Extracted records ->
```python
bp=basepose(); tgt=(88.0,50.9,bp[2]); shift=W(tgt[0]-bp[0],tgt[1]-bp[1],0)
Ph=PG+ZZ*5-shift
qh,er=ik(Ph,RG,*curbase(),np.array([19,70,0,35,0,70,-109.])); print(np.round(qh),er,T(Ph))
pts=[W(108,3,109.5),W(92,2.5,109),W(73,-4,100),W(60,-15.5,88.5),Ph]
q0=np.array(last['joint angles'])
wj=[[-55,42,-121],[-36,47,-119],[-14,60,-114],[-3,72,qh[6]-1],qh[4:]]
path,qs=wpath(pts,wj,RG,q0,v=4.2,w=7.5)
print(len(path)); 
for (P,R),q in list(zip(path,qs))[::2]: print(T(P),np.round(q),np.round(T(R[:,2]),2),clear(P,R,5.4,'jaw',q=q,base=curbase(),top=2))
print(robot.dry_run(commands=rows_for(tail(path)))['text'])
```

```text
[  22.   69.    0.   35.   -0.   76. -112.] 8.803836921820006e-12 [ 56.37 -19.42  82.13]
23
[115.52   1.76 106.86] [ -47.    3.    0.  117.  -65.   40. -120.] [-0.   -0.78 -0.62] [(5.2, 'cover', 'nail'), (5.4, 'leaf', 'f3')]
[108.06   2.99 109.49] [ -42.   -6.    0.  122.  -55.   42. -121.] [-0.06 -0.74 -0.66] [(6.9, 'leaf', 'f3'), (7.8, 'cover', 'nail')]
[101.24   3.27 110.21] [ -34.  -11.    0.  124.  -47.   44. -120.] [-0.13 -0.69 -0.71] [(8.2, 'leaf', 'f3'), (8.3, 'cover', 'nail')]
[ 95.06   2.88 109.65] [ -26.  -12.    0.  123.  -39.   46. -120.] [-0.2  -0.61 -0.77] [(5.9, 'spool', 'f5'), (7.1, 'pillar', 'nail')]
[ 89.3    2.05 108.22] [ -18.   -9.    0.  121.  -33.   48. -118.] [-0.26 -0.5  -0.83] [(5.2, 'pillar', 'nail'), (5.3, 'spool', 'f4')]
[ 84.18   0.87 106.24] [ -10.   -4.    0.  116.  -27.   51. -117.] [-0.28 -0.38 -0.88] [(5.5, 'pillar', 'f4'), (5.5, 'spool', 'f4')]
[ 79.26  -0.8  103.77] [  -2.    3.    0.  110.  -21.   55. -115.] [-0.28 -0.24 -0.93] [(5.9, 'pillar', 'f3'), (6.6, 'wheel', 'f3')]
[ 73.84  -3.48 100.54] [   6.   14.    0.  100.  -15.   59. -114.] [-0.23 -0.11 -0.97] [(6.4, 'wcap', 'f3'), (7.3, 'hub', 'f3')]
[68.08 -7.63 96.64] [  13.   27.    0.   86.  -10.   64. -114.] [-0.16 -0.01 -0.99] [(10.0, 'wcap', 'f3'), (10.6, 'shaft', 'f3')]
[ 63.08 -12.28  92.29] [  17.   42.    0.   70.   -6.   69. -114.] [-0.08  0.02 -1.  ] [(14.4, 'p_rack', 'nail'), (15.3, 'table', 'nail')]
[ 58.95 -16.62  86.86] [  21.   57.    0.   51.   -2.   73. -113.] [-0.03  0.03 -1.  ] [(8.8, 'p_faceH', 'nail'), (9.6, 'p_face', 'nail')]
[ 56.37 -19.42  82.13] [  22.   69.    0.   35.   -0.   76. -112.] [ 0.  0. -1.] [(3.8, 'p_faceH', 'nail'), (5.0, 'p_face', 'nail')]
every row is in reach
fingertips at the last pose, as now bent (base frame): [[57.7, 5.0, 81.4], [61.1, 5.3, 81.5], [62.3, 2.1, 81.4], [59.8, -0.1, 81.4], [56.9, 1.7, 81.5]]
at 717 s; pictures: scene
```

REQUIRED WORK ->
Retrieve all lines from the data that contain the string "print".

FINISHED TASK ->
qh,er=ik(Ph,RG,*curbase(),np.array([19,70,0,35,0,70,-109.])); print(np.round(qh),er,T(Ph))
print(len(path)); 
for (P,R),q in list(zip(path,qs))[::2]: print(T(P),np.round(q),np.round(T(R[:,2]),2),clear(P,R,5.4,'jaw',q=q,base=curbase(),top=2))
print(robot.dry_run(commands=rows_for(tail(path)))['text'])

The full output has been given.